Además, a Jim Carrey y a Jeff Daniels habría que ponerles a jugar al baloncesto, y proponerles un objetivo de superación personal que no fuera dilapidar billetes de cien ni cepillarse a las pelirrojas del lugar. Y obligarles, en la aventura, en la road movie por las Américas o por las Españas, a ser buenas personas que nunca hacen gamberradas ni tienen pensamientos que mancillen el Sexto Mandamiento. Así los quería el Señor y así los quiere ahora la sociedad evolucionada: ángeles del alma inmaculada siempre risueños y predispuestos. Un melodrama de Netflix conservador y afeitado, pero ya nunca jamás una cafrada divertidísima rodada por los hermanos Farrelly.

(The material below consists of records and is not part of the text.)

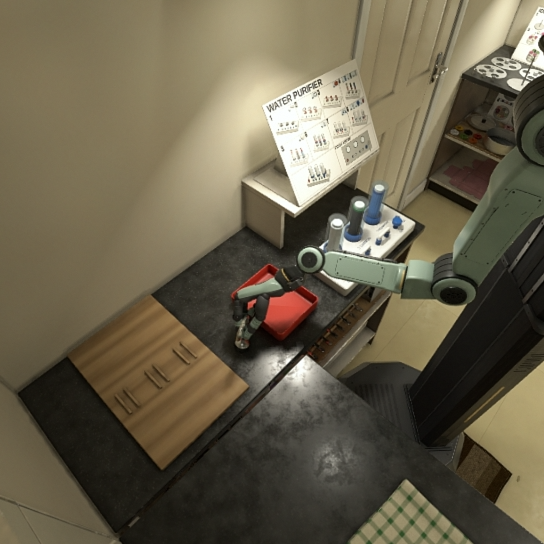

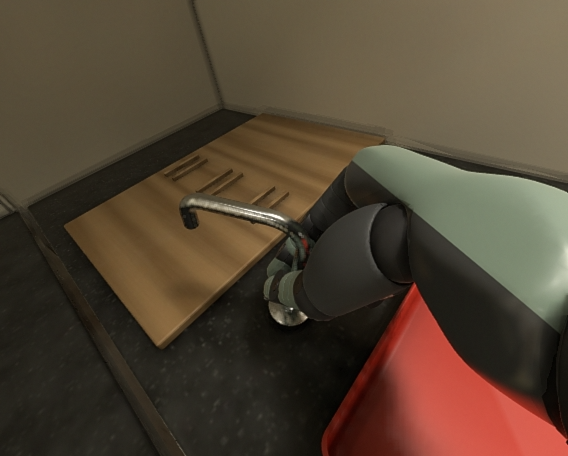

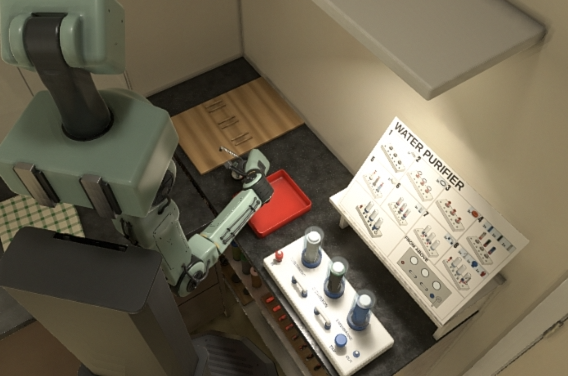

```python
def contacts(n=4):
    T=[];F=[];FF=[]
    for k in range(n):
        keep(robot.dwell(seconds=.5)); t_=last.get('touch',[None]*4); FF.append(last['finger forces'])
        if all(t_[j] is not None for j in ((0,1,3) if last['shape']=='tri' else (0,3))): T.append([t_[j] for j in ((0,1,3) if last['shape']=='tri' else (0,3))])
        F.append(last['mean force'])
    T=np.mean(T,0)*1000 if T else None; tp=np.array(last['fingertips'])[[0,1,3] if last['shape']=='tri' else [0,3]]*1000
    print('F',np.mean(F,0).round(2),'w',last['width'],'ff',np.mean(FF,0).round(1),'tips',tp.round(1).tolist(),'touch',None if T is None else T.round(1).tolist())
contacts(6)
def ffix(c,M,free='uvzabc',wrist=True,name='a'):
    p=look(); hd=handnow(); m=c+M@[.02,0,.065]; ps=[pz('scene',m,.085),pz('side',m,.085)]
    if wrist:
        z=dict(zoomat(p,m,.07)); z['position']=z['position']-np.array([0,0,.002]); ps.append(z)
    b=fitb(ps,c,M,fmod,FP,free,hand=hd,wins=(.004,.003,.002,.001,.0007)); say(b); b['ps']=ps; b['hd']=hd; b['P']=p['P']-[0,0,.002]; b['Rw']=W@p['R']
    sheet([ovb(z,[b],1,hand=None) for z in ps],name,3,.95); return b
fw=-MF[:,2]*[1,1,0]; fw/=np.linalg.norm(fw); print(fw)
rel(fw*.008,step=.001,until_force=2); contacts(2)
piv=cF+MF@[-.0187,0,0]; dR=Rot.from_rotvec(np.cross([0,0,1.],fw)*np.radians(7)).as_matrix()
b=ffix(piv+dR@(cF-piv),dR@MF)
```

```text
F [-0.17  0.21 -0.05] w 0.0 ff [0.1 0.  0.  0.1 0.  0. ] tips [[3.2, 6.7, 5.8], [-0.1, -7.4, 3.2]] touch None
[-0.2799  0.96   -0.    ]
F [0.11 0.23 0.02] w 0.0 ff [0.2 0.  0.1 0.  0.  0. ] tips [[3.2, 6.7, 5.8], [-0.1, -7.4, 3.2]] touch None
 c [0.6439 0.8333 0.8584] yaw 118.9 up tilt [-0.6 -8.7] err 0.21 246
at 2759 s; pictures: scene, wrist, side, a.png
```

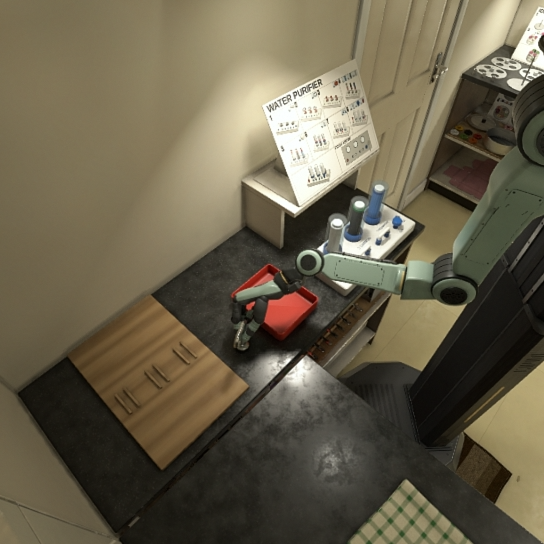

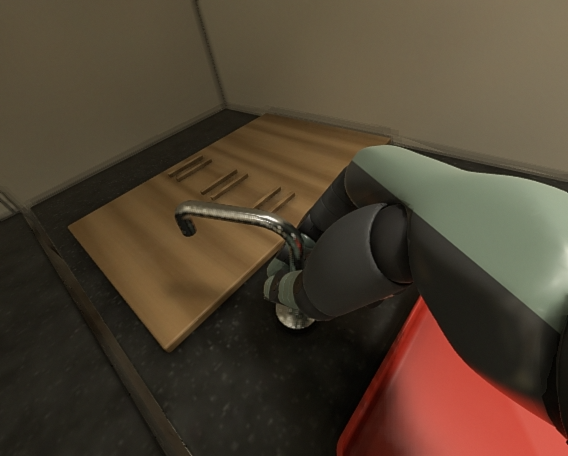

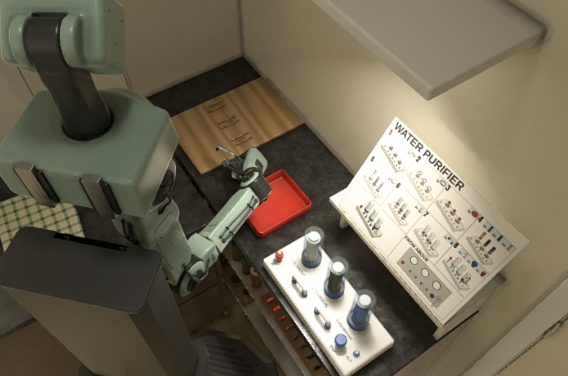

Por lo demás, “Dos tontos muy tontos” nos deja el recordatorio de que todos los hombres, tontos o listos, nos convertimos en imbéciles cuando se trata de obtener el favor de una mujer. La berrea nos iguala a todos. Nos vuelve ridículos y exagerados; exhibicionistas y ruidosos. Mentirosos compulsivos, también, que era otra película de Jim Carrey.